OpenAI just took a step closer to building its own iPhone—Sam Altman privately briefed employees on a top-secret AI device being developed with legendary designer Jony Ive and backed by SoftBank’s billions.
No renderings, no public demos, just enough details to make you wonder if this thing could quietly shift how we interact with everything from ChatGPT to the apps on your phone.
We could be entering an era that's so redefining that Google search as well as Apple and Android devices see an end to their long-time dominance.
According to The Wall Street Journal and TechCrunch, Altman told OpenAI staff last month that the project is real, deep in development, and not a wearable.
That last part is key—after months of speculation around smart rings or pins (Ă la Humane or Rabbit), Altman’s vision seems to center on something bigger: a totally new kind of personal device.
Something that reinvents how we access AI in our daily lives—less screen, more ambient intelligence.
The project, first reported back in 2023, is being incubated under a separate company called “Human AI,” with Jony Ive’s LoveFrom studio handling the industrial design.
SoftBank CEO Masayoshi Son is reportedly bankrolling the whole thing to the tune of up to $1 billion, giving the project serious fuel to challenge both Apple and Android ecosystems.
Details are still scarce, but insiders say this is about rethinking the phone itself—not by cloning it, but by stepping around it.
Think minimal UI. Think passive AI presence. Think no app juggling. Just a clean, always-on assistant that feels more like an extension of your mind than a bundle of notifications.

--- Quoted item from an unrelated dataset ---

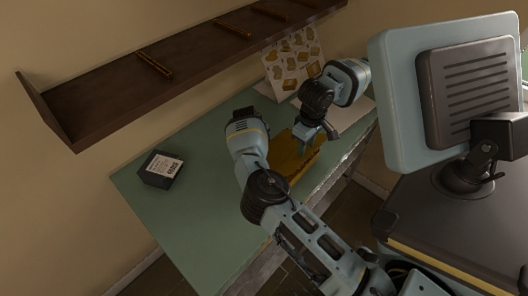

It’s also a strategic flex by OpenAI.
While Google and Apple race to bolt AI onto existing devices (hello, Gemini and Siri updates), Altman wants to build a platform from the ground up—one that’s AI-native from the first boot.
With ChatGPT already pushing into voice, vision, and multi-modal territory, this device could serve as the ultimate hardware shell for that expanding model.
No launch timeline yet. No name. But the fact that this is moving past the rumor mill and into internal briefings signals it’s not a vaporware play—it’s real, and it’s coming.
And depending on how it lands, it could do for AI what the iPhone did for the mobile web: shift the entire playing field.